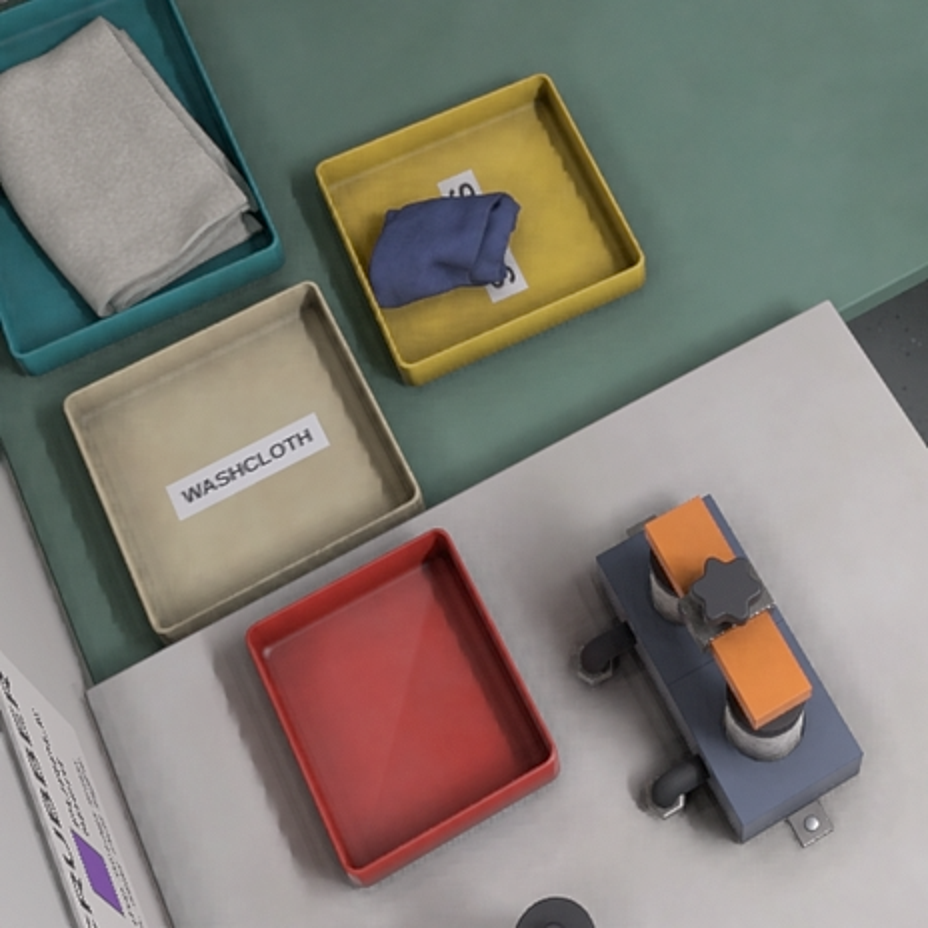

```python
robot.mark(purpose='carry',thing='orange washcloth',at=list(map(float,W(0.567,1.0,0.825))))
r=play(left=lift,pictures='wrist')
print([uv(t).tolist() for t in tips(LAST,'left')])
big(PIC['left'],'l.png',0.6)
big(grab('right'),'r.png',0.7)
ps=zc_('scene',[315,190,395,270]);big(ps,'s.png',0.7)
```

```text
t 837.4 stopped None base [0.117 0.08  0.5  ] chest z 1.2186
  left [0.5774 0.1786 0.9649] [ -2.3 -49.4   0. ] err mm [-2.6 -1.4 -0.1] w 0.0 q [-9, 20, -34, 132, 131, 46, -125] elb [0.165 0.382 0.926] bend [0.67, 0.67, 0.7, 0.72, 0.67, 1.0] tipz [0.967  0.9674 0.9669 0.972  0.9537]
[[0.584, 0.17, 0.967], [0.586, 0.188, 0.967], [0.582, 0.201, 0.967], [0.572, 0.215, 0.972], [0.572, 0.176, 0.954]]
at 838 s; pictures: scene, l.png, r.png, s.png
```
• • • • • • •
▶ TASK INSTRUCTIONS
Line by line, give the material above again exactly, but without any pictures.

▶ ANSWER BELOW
```python
robot.mark(purpose='carry',thing='orange washcloth',at=list(map(float,W(0.567,1.0,0.825))))
r=play(left=lift,pictures='wrist')
print([uv(t).tolist() for t in tips(LAST,'left')])
big(PIC['left'],'l.png',0.6)
big(grab('right'),'r.png',0.7)
ps=zc_('scene',[315,190,395,270]);big(ps,'s.png',0.7)
```

```text
t 837.4 stopped None base [0.117 0.08  0.5  ] chest z 1.2186
  left [0.5774 0.1786 0.9649] [ -2.3 -49.4   0. ] err mm [-2.6 -1.4 -0.1] w 0.0 q [-9, 20, -34, 132, 131, 46, -125] elb [0.165 0.382 0.926] bend [0.67, 0.67, 0.7, 0.72, 0.67, 1.0] tipz [0.967  0.9674 0.9669 0.972  0.9537]
[[0.584, 0.17, 0.967], [0.586, 0.188, 0.967], [0.582, 0.201, 0.967], [0.572, 0.215, 0.972], [0.572, 0.176, 0.954]]
at 838 s; pictures: scene, l.png, r.png, s.png
```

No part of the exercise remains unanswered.